El infierno santiagueño

Agonía de bestias

POR ROBERTO ARLT

A las diez de la noche desciendo en el pueblo de Añatuya. Estamos ya


en pleno Santiago del Estero. Añatuya es una avenida de tierra de
veinte cuadras de larga. En la noche, una tormenta de tierra envuelve
al pueblo sediento. No pierdo tiempo. Pregunto por el señor Luis
Mancione, ex legislador de la provincia. Un chico tuerto me lleva a
través de varias calles hasta la casa del señor Mancione.Una criada
sentada en una ventana me informa que el señor Mancione se
encuentra en su campo. Al día siguiente vendrá a buscarme un peón.
Regreso al hotel mascando tierra. Me alojan en un cuarto que es un
calorífero, bajo una carpa de tul. Duermo de un tirón ocho horas. Me
despierta un mucamo anunciándome que me buscan. Me visto en tres
patadas y salgo. Un hermano del señor Mancione está aguardándome.
Le explico el motivo de mi visita. Tomamos un automóvil y nos
dirigimos al campo de don Luis.

Para llegar al campo tenemos que atravesar el monte. Y para cruzar el monte o para que
el auto pueda cruzar el monte, tenemos que bajarnos sucesivamente el hermano de don
Luis, el chauffeur y yo, para sacar las ramas espinosas que cubren la huella. Ramas con
espinas que parecen los cuernos de un toro. Espinas que parecen puñales sicilianos.
Pienso que sería preferible andar a pie. Llegaríamos más rápido al campo de don Luis.
Durante horas cruzamos el monte. Siempre espinoso, bajo, enmarañado diabólicamente.
De pronto, un claro. Un claro de algunas hectáreas. Blanco como de alcanfor. Es el
salitre.
– ¿Qué ha pasado?
– El salitre. Como ha llovido algunos milímetros, el salitre sube a la superficie de la tierra
por capilaridad.
– De modo que si no llueve, se mueren de sed, y si llueve, la sal sube de la tierra.
– Así es.
Finalmente una enramada, balidos de ovejas y un hombre que se desprende debajo de un
techadillo de un rancho. Es don Luis Mancione, orador, periodista, hacendado. Recoge
rápidamente las cartas de recomendación que llevo y me dice:
– Llega a tiempo.

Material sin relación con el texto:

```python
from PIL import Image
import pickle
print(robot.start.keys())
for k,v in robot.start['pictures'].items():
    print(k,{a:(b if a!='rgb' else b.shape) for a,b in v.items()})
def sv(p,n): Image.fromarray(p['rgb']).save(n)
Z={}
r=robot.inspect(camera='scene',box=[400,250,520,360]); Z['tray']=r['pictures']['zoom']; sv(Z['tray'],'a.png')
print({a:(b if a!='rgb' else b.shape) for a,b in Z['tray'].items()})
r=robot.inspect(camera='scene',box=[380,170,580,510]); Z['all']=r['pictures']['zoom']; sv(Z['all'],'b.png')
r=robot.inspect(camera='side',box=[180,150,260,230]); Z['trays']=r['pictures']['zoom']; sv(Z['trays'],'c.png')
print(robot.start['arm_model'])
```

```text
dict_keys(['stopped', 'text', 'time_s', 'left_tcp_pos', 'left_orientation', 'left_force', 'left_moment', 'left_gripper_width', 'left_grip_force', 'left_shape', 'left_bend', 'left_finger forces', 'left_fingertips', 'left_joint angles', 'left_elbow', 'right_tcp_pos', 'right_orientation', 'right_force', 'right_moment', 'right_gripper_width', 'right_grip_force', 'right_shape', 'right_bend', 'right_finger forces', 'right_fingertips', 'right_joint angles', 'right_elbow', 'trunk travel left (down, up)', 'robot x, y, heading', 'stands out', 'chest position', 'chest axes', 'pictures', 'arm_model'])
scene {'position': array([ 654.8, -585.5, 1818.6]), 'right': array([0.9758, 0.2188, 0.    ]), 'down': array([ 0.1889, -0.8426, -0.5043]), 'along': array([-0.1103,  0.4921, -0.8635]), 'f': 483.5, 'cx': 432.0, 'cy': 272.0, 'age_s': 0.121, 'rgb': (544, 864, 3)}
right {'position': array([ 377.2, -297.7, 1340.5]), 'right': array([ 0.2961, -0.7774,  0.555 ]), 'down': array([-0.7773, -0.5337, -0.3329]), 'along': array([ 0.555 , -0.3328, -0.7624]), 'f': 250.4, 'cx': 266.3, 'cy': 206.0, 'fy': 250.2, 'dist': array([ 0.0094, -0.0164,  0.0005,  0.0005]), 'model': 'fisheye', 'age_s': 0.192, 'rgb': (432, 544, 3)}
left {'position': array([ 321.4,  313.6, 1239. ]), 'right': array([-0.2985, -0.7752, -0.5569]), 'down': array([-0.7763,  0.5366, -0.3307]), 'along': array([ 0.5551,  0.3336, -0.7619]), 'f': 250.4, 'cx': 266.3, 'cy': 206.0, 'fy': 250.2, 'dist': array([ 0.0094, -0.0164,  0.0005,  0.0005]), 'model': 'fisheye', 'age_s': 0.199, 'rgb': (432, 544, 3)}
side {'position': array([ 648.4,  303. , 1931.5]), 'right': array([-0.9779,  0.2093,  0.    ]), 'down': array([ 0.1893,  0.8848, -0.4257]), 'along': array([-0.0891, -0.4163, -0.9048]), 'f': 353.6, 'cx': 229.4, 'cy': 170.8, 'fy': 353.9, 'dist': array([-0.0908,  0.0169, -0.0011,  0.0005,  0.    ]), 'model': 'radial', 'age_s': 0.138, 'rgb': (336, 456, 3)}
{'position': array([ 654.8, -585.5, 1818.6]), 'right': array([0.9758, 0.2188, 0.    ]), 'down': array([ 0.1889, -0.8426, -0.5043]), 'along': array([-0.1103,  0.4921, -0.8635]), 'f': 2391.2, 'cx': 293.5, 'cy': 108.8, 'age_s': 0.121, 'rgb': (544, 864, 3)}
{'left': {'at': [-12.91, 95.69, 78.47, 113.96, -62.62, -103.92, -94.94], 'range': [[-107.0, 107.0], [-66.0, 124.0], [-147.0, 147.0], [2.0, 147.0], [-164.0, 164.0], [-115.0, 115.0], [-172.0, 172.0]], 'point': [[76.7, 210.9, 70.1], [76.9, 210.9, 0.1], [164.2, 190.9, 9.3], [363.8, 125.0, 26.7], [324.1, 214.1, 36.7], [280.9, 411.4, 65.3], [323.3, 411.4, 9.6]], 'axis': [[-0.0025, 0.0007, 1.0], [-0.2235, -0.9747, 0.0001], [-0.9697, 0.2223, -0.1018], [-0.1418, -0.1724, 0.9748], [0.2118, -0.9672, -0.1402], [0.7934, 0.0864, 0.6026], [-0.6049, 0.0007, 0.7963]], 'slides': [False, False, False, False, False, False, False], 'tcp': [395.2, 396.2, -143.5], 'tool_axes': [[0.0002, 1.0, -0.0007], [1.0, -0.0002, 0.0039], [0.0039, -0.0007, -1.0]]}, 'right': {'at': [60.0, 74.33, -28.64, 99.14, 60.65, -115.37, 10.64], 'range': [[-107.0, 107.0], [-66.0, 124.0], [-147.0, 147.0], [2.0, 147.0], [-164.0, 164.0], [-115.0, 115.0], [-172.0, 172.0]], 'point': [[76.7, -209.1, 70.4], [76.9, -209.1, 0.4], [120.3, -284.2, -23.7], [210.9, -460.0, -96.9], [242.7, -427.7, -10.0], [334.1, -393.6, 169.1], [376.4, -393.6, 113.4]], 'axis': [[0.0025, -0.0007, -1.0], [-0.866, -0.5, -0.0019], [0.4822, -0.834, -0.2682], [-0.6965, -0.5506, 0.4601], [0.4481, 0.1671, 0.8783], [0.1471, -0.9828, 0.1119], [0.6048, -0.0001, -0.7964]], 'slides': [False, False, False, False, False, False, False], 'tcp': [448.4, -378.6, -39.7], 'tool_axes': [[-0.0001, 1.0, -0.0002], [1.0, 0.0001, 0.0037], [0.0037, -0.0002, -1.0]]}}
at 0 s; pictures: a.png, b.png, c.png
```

Voy en camino de quedarme pobre yo también como bno llueva
pronto.
– ¿Tan grave es la cosa?
– Gravísima. Todo Santiago del Estero está arruinado con la sequía. Prácticamente
arruinado. La mortandad en los campos es terrible. A mí ya no me van quedando
animales. Y como a mí, lo mismo le ocurre a mis vecinos y criadores. Vea, vamos a salir
ahora mismo.
Y nuevamente trepamos al automóvil que nos ha traído de Añatuya.
Algunos minutos después entramos en las llanuras amarillas, de tierra endurecida.
Pajarracos picudos describen círculos en el aire bajo el sol ardiente, como un
brasero próximo al rostro. Sobre esta llanura amarilla, bestias.
Se las ve desde largas distancias, como el centro geográfico de la extensión. Son
vacas. Caballos. Inmóviles bajo un sol que a las dos de la tarde alcanza la
temperatura de 60 grados. Un sol tan ardiente, que en la sombra, el viento por
caldeado ha calentado los hierros de mi máquina de escribir.
Son caballos. Vacas. De pie. Inmóviles bajo un sol de sesenta grados. De cerca, la
piel está pegada sobre los sunchos de las costillas. Un caballo blanco ha caído al
suelo. Don Luis se acerca y tomándolo por la cola lo levanta. El animal queda
vacilante de pie, de pronto inclina vertiginosamente la cabeza y comienza a comer:
Está devorando sus propios excrementos ...
Hay otros, inmóviles, junto a un algarrobo o un espinillo. Permanecen quietos en el
mismo sitio durante días, sin atreverse a echarse al suelo, porque saben que cuando
caigan no se levantarán.
He visto un tordillo que parecía el mismo caballo de la muerte. Paños de sudor cubrían
sus temblantes patas, con la piel pegada a los huesos. Pero lo notable era el pecho. En
este animal el pecho estaba rajado y destilaba de contínuo un humor blancuzco.
– Los evapora el sol – me dice don Luis. – Aunque se les diera de beber y comer, ya están
perdidos. Todo está perdido aquí. Lo único que se puede salvar a veces es el cuero, pero
estos cueros desnutridos no interesan ya a los compradores de la Capital.
– ¿Y todos estos caballos que se ven por aquí están destinados a morir?
– Como no lluevan milagrosamente 300 milímetros, casi ninguno de estos animales se
salvará.
De pronto abandonamos la llanura y entramos en el monte. Y nuevamente, para poder
avanzar, tenemos que bajar del coche alternativamente el uno y el otro para apartar las
espinosas ramas secas de la huella.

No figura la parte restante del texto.